A distant spaceship carrying a red headlight, emitting light with wavelength
600nm, is heading towards the earth. Observers on the earth detect the light from the
headlight as ultraviolet light with wavelength 200nm. What is the velocity of the
spaceship?
b) As the space ship gets closer to earth, it becomes clear that it is not heading straight at the earth.(Ignore this in part (a). It passes the earth at the speed you have calculated in part (a). What frequency
of light is seen by earth observers when the spaceship is just passing earth? (That is when the velocity
of the spaceship is perpendicular to the line of sight from earth).
L = V/Fs = 600*10^-9 m.
300*10^6/Fs = 600*10^-9
Fs = 300*10^6/600*10^-9 = 5.*10^14 Hz =
Freq. emitted by spaceship.
a. L = 300*10^6/Fr = 200*10^-9
Fr = 300*10^6/200*10^-9 = 1.5*10^15 Hz.
= Freq. observed by the receivers.
Fr = ((Vl+Vr)/(Vl-Vs))*Fs = 1.5*10^15
((3*10^8+0)/(3*10^8-Vs)*5*10^14 =
1.5*10^15 Hz.
15*10^22/(3*10^8-Vs) = 1.5*10^15
-1.5*10^15Vs + 45*10^22 = 15*10^22
-1.5*10^15Vs = -30*10^22
Vs = 20*10^7 = 2.0*10^8 m/s = Velocity of spaceship.
b. Fr = ((Vl-Vr)/(Vl+Vs))*Fs
Fr =((3*10^8-0)/(3*10^8+2*10^8))*5*10^14
Fr = 15*10^22/(5*10^8) = 3*10^14 Hz =
freq. seen by observers as spaceship
passes earth.
To find the velocity of the spaceship, we can use the principle of the Doppler effect. The Doppler effect states that when a source of waves (in this case, light) is moving towards an observer, the wavelengths of the waves are compressed, causing an increase in frequency. Conversely, when the source is moving away from the observer, the wavelengths are stretched, causing a decrease in frequency.

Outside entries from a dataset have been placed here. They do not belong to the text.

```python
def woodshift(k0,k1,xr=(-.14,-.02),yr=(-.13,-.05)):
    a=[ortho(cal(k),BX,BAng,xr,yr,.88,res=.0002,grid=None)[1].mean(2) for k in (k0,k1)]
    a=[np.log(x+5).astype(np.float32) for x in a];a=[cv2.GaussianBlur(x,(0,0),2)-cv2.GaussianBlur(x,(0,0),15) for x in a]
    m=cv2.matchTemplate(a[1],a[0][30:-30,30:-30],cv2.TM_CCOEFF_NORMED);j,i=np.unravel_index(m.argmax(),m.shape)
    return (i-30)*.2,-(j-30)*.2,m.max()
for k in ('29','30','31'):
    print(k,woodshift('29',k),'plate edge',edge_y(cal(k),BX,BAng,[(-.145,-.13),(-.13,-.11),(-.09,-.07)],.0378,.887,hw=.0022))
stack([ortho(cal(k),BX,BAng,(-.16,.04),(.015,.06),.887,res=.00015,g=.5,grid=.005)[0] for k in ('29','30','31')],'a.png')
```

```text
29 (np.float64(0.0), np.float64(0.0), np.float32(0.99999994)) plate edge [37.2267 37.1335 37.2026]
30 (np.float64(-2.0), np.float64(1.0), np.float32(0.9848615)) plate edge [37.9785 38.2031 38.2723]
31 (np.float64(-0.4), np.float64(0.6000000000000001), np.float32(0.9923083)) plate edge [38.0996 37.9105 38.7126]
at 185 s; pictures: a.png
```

Let's start by calculating the speed at which light is traveling:
The speed of light, denoted as c, is approximately 3 x 10^8 meters per second or 300,000 km/s.
Now, we can use the Doppler effect equation for a moving source of light:
λ_observed = λ_emitted * (c + v) / (c - v)
where:
λ_observed = observed wavelength on Earth (200 nm)
λ_emitted = emitted wavelength by the spaceship (600 nm)
v = velocity of the spaceship
Plugging in the values:
200 nm = 600 nm * (3 x 10^8 m/s + v) / (3 x 10^8 m/s - v)
Next, we can solve for v. Let's start by cross-multiplying:
200 nm * (3 x 10^8 m/s - v) = 600 nm * (3 x 10^8 m/s + v)
Now, let's convert the wavelengths from nanometers to meters by dividing by 10^9:
(200 nm * 10^-9) * (3 x 10^8 m/s - v) = (600 nm * 10^-9) * (3 x 10^8 m/s + v)
Simplifying further:
(200 * 10^-9) * (3 x 10^8 - v) = (600 * 10^-9) * (3 x 10^8 + v)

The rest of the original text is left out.